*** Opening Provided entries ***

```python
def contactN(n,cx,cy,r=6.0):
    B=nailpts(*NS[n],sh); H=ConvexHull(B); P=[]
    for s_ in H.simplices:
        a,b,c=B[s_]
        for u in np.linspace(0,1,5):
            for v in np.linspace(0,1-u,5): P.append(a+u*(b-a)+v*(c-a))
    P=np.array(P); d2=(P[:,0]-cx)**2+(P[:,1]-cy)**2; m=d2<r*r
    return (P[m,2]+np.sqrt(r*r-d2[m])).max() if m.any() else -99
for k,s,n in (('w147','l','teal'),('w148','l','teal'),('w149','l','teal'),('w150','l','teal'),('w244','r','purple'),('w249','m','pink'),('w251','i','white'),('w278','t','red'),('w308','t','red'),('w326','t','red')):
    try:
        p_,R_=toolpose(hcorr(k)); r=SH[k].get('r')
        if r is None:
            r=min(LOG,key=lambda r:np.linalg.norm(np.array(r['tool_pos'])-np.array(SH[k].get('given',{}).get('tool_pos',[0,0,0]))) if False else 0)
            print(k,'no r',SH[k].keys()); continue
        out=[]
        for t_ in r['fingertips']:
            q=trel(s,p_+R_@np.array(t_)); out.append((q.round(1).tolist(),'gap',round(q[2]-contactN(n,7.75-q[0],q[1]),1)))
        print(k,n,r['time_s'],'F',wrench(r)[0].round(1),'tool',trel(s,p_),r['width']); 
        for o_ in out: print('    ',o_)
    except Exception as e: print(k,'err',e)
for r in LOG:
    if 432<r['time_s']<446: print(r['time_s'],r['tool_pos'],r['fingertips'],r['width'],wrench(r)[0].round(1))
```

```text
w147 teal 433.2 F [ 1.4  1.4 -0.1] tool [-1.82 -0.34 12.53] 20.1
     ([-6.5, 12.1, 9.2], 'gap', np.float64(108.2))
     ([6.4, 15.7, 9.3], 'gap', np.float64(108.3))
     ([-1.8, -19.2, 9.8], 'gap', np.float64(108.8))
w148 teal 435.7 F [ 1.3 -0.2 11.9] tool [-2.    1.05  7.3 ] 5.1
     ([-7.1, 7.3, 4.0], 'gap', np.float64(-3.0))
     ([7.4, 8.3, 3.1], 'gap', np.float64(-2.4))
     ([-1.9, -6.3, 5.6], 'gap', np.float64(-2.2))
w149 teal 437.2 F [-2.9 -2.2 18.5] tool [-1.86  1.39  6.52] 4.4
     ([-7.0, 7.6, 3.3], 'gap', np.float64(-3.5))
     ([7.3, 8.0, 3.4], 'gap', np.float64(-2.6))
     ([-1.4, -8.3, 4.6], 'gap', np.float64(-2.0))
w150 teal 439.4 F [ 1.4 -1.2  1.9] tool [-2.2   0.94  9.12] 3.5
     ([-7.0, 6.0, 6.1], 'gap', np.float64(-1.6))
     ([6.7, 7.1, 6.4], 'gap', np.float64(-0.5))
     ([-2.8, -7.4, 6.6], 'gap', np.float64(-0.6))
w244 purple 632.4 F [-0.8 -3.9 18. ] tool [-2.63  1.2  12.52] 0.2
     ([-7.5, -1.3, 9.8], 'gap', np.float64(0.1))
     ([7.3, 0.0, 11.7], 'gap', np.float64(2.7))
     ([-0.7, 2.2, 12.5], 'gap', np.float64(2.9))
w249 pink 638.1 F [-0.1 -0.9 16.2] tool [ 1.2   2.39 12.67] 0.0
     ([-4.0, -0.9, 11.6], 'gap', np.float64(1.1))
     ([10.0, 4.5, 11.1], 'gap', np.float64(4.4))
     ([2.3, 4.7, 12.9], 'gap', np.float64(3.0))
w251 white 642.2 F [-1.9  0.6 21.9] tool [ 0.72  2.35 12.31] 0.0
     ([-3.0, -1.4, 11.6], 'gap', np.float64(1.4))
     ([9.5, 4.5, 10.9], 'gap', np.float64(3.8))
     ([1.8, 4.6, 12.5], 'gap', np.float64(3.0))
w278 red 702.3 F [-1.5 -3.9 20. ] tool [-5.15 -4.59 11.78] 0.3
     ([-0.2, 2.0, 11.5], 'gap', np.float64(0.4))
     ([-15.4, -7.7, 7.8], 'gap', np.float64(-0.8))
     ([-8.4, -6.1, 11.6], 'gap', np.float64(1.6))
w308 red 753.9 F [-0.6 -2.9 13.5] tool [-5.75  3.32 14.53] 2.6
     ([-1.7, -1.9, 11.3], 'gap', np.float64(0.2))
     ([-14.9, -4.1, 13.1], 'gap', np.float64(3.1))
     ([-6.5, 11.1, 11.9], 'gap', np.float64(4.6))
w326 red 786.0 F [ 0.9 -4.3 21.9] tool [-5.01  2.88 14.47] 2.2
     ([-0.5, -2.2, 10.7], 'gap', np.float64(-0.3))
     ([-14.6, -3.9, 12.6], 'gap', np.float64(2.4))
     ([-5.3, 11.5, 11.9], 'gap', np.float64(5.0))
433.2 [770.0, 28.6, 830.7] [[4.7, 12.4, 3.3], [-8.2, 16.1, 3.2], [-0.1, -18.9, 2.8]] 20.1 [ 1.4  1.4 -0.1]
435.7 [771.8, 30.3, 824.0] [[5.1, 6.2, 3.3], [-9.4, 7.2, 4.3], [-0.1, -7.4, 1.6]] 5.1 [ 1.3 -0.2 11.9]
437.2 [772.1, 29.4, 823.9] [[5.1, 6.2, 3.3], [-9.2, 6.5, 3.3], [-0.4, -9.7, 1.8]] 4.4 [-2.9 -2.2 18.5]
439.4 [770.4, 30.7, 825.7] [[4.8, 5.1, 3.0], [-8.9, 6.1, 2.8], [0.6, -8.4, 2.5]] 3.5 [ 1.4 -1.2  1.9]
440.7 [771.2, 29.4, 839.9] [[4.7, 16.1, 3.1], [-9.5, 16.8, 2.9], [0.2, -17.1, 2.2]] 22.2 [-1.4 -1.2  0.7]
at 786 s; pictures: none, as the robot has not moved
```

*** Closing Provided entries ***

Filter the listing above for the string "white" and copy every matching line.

for k,s,n in (('w147','l','teal'),('w148','l','teal'),('w149','l','teal'),('w150','l','teal'),('w244','r','purple'),('w249','m','pink'),('w251','i','white'),('w278','t','red'),('w308','t','red'),('w326','t','red')):
w251 white 642.2 F [-1.9  0.6 21.9] tool [ 0.72  2.35 12.31] 0.0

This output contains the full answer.